O barro ganhou novos significados nas mãos de estudantes do Colégio de Aplicação que participaram de uma oficina de cerâmica no Espaço Cultural Jamaxim, em Boa Vista. A iniciativa levou as crianças a conhecer, na prática, o processo de produção de uma panela e aspectos da cultura Macuxi relacionados ao trabalho com a argila.
A atividade foi conduzida por Daya Roraima, responsável pelo espaço. Durante o encontro, ela orientou os participantes em cada etapa da produção, desde o manuseio da matéria-prima até a modelagem das peças.
A ação faz parte do projeto “Vovó Barro, Cerâmica e Ancestralidade na Escola”, desenvolvido pelo Espaço. A proposta é aproximar os estudantes dos saberes tradicionais relacionados à cerâmica e apresentar a importância dessa prática dentro da cultura Macuxi, é o que explica, Daya Roraima.
“Esse projeto que a gente tem, que é a Vovó Barro, Cerâmica e Ancestralidade na Escola, que é um projeto aqui do JAMAXIM, a gente reúne as escolas e os estudantes e a gente ensina um pouco o que é a Vovó Barro. Ela vem, ela advém do nosso povo Macuxi, aqui de Roraima, das nossas ceramistas”, afirmou a ministrante.
Tradição que atravessa gerações
A produção de peças de cerâmica está relacionada à transmissão de saberes do povo Macuxi. Técnicas de preparo e modelagem são preservadas e compartilhadas entre diferentes gerações, especialmente por meio do trabalho das mulheres ceramistas indígenas.
Dentro dessa tradição, o barro é apresentado como a “Vovó Barro”, uma referência ancestral que vai além da matéria-prima utilizada na produção das peças. O conceito também está ligado à memória, à identidade cultural e à valorização dos conhecimentos dos povos originários de Roraima.
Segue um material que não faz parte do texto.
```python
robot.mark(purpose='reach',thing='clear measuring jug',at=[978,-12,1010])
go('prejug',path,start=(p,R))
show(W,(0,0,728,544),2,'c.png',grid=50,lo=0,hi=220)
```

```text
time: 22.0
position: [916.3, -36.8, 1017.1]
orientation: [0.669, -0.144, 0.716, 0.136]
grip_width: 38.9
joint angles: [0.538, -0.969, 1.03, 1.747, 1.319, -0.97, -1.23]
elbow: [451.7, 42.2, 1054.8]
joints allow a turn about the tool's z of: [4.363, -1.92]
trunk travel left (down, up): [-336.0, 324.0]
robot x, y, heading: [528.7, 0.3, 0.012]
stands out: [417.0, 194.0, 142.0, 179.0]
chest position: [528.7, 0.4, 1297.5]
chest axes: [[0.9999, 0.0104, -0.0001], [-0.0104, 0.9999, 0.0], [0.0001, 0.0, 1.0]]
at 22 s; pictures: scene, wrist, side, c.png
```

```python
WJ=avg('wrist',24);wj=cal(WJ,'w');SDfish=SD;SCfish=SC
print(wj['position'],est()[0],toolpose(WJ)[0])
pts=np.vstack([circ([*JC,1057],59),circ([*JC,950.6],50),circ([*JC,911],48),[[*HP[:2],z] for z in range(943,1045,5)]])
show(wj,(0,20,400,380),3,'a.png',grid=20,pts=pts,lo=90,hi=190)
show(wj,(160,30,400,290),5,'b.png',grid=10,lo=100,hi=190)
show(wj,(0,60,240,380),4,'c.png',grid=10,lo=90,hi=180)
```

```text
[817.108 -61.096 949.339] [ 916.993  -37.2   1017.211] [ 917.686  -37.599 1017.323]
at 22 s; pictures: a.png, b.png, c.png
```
É essa relação entre ancestralidade e cultura que o projeto busca apresentar às novas gerações por meio de experiências práticas no espaço cultural.
A participação da turma também foi resultado de um processo desenvolvido pela escola a partir do interesse das próprias crianças. Segundo a professora do Colégio de Aplicação, Renata Morgado, o contato com a história da Vovó Barro começou a partir de uma obra da literatura indígena.
“Essa ideia faz parte de todo um processo. Foi uma construção que nós idealizamos a partir do interesse das crianças, de uma história que eles ouviram. Essa história trouxe a Vovó Barro, uma literatura indígena da Vanessa Brandão, e nessa história contava um pouco da Vovó Barro. Partindo desse interesse, nós fomos aprofundando, proporcionando às crianças alguns momentos de oficina lá no ateliê. Depois, nós fizemos o processo de estudar um pouco sobre essas mulheres indígenas que fazem esse trabalho com o barro”, contou a professora.
Aprendizado na prática
Durante o encontro, os alunos puderam tocar, amassar e moldar o material, seguindo as orientações de Daya Roraima até chegar à produção das panelas.
Além de conhecer o resultado final, eles acompanharam as diferentes etapas de construção das peças e puderam experimentar uma técnica que exige cuidado e atenção durante a modelagem.
Para o estudante Gustavo Emanuel, a experiência foi uma oportunidade de descobrir uma nova maneira de trabalhar com o material e conseguir transformá-lo em uma peça.
“Foi muito legal fazer aquela experiência de mexer com o barro, amassar ele, ver como era feita a transformação para ele ficar do jeito que eu queria. Antes eu ia lá na minha casa, pegava o barro e tacava água, ficava tudo molengo, não dava para fazer nada. Aí aqui, como eu consegui realmente fazer uma panela, eu fiquei bem feliz”, relatou o estudante.
Cultura e educação
A iniciativa também reforça a proposta do Espaço Cultural Jamaxim de promover atividades que aproximem o público de saberes, práticas culturais e expressões artísticas.
Ao receber estudantes para experiências como essa, o espaço proporciona um contato direto com conhecimentos que fazem parte da história e da identidade dos povos originários de Roraima.
Na oficina, a produção das panelas foi além do fazer manual. O momento uniu educação, criatividade e valorização cultural, mostrando às crianças que preservar um conhecimento tradicional também significa transmiti-lo para as próximas gerações.
Para os participantes, a experiência ficou marcada não apenas pelas peças produzidas, mas pelo contato com uma prática cultural que carrega memória e ancestralidade.